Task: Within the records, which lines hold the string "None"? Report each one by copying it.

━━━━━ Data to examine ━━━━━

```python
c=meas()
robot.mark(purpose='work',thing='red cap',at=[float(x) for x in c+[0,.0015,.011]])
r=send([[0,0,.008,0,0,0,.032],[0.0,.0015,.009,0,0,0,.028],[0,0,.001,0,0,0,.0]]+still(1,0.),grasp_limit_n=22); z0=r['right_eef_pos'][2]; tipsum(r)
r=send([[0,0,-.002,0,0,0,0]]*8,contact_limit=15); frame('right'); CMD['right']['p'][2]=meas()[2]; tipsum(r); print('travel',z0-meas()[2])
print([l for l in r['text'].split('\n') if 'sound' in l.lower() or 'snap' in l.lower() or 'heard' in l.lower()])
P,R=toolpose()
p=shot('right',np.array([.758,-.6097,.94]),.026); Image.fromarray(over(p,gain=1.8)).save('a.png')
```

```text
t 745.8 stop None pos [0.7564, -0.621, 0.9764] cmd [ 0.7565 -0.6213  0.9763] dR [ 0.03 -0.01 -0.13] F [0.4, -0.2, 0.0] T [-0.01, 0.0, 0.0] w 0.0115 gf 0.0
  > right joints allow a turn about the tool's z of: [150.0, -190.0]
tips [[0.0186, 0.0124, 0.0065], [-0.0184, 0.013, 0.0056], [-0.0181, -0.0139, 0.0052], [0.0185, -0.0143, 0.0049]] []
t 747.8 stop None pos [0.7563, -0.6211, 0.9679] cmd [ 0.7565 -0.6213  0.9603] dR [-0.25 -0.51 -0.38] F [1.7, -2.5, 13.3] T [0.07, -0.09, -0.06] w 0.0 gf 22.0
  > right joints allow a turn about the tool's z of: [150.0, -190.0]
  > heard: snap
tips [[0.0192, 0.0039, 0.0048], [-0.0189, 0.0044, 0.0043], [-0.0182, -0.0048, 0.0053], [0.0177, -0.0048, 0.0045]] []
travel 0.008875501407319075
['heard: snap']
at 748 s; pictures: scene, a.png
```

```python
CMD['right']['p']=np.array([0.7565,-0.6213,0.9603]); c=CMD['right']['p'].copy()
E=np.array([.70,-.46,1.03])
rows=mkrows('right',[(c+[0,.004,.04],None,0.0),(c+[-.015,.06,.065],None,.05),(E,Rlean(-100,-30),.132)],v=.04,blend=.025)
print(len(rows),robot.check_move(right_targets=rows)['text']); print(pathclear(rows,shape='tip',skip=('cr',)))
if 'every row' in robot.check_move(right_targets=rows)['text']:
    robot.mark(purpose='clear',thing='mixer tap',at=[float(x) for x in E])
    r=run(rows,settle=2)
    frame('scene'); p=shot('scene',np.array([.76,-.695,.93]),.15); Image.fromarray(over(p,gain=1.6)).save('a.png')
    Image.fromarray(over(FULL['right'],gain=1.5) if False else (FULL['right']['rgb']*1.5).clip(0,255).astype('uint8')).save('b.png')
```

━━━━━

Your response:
t 745.8 stop None pos [0.7564, -0.621, 0.9764] cmd [ 0.7565 -0.6213  0.9763] dR [ 0.03 -0.01 -0.13] F [0.4, -0.2, 0.0] T [-0.01, 0.0, 0.0] w 0.0115 gf 0.0
t 747.8 stop None pos [0.7563, -0.6211, 0.9679] cmd [ 0.7565 -0.6213  0.9603] dR [-0.25 -0.51 -0.38] F [1.7, -2.5, 13.3] T [0.07, -0.09, -0.06] w 0.0 gf 22.0
rows=mkrows('right',[(c+[0,.004,.04],None,0.0),(c+[-.015,.06,.065],None,.05),(E,Rlean(-100,-30),.132)],v=.04,blend=.025)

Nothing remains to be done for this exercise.